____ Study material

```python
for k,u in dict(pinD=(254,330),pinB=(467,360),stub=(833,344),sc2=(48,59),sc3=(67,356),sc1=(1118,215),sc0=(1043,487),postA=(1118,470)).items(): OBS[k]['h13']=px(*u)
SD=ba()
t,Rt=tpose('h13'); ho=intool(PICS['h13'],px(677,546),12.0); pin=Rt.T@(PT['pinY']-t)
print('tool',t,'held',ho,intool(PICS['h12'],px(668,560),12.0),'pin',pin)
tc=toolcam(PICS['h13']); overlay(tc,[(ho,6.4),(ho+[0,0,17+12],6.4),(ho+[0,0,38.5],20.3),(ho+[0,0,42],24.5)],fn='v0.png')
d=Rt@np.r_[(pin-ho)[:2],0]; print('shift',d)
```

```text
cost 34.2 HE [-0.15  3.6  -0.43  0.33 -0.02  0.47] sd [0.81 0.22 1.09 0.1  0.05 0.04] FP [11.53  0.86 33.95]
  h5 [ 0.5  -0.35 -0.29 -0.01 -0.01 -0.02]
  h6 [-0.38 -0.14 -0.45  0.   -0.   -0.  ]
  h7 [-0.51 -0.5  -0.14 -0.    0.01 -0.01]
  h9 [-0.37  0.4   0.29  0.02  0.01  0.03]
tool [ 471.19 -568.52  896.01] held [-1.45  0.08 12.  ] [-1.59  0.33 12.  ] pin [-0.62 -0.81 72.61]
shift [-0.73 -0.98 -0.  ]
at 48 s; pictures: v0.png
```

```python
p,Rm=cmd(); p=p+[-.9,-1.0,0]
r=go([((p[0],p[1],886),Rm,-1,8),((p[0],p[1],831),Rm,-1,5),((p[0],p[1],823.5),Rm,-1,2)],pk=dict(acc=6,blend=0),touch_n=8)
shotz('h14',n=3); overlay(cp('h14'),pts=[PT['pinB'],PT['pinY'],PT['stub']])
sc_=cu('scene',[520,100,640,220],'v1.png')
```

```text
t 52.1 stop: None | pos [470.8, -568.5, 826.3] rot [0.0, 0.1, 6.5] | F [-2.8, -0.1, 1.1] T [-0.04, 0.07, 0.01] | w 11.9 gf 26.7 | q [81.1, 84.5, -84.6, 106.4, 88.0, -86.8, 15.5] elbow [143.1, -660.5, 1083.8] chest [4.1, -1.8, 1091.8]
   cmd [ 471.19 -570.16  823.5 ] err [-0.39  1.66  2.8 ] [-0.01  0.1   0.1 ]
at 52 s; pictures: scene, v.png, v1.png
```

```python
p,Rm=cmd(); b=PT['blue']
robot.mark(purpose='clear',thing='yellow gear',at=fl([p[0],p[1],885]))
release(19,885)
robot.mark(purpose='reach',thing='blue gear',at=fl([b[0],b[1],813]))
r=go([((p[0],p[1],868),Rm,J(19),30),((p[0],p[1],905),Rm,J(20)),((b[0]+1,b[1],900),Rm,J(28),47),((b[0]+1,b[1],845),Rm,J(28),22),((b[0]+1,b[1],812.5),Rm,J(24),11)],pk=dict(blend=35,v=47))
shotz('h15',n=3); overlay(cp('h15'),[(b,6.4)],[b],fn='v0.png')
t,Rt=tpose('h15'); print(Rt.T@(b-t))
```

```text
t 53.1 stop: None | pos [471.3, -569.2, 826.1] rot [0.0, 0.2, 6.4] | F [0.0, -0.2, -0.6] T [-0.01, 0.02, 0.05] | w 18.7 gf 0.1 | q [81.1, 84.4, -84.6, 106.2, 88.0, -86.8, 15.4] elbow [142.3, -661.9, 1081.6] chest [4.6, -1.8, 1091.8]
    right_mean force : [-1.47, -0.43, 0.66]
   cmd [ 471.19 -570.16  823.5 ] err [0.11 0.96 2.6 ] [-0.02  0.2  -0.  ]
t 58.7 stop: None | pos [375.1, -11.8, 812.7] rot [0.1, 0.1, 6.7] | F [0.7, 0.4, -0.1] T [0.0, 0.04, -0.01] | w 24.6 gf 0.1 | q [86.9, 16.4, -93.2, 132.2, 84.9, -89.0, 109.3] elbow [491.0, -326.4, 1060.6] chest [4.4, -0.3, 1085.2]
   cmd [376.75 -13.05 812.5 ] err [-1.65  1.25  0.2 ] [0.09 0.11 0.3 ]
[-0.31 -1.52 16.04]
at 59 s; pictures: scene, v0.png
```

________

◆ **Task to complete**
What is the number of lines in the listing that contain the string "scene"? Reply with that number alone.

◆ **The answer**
3